Rip it up and start again

Author Ben Winkley

There was a glaring omission in Opec’s July Monthly Oil Market Report this week. In the 12 pages devoted to world oil supply and the additional five pages looking forward for the first time to 2016, there was not one mention of how the group’s forecasts would be affected by the potential return of Iranian crude.

There was a glaring omission in Opec’s July Monthly Oil Market Report this week. In the 12 pages devoted to world oil supply and the additional five pages looking forward for the first time to 2016, there was not one mention of how the group’s forecasts would be affected by the potential return of Iranian crude.

Perhaps it was not deemed politic to do so. The only hint that something might happen was contained in the usual Opec disclaimer about risks to its forecasts: alongside civil wars, technical developments and regulations sat a brief mention of “geopolitics and related sanctions”.

Today saw geopolitics writ large in Vienna.
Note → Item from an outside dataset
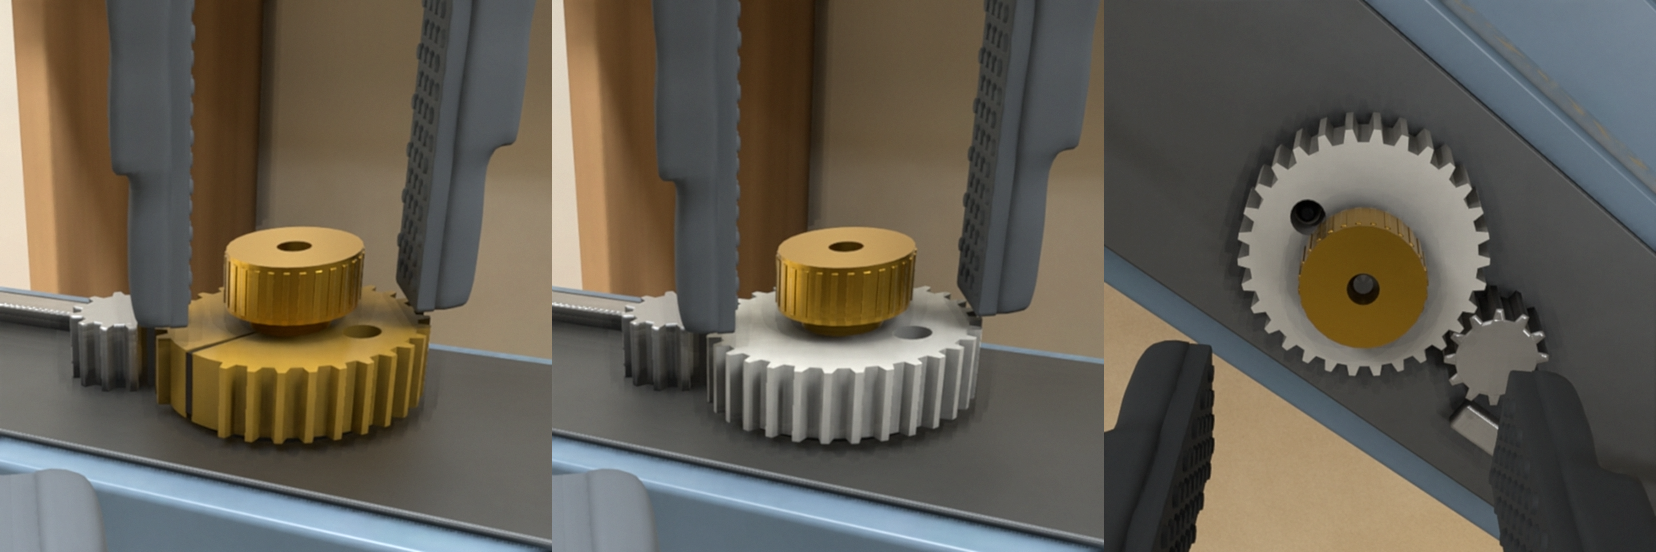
After years of painstaking diplomatic give and take, a deal has been struck over Iran’s nuclear programme — and it clearly spells out the timetable that will enable the return of Iranian crude to global markets.

US and EU sanctions targeting Iran's oil and gas sector will be rolled back when UN nuclear watchdog the IAEA confirms that it and Tehran have resolved all past and present outstanding issues regarding Iran's nuclear programme. Going by today’s statement from the IAEA, this will happen on 15 December.

What does this do to the first forecasts for 2016? Opec is quite optimistic about how things will pan out next year, suggesting an acceleration in demand growth. The IEA is more circumspect, seeing a slowing rate of demand growth. In fact, the IEA, in a very bearish report, went one step further, saying demand would be "significantly below most of the existing projections for oil supplies".

These existing projections will have to be retooled.

Early thoughts on how much extra crude Iran could export on the lifting of sanctions range from 300,000-500,000 b/d, with the higher figure provided by Iran’s oil minister Bijan Namdar Zanganeh. He said the same amount again could be added within six to seven months. An extra 1mn b/d would make the IEA’s bears look like cubs, and would stick a pin in Opec’s optimism.

But as historic as today seems, it is not the end for this saga. Hardliners will have their say in Washington and Tehran, and new contracts have to be drawn up to attract the necessary investment from foreign companies. Perhaps it is the beginning of the end.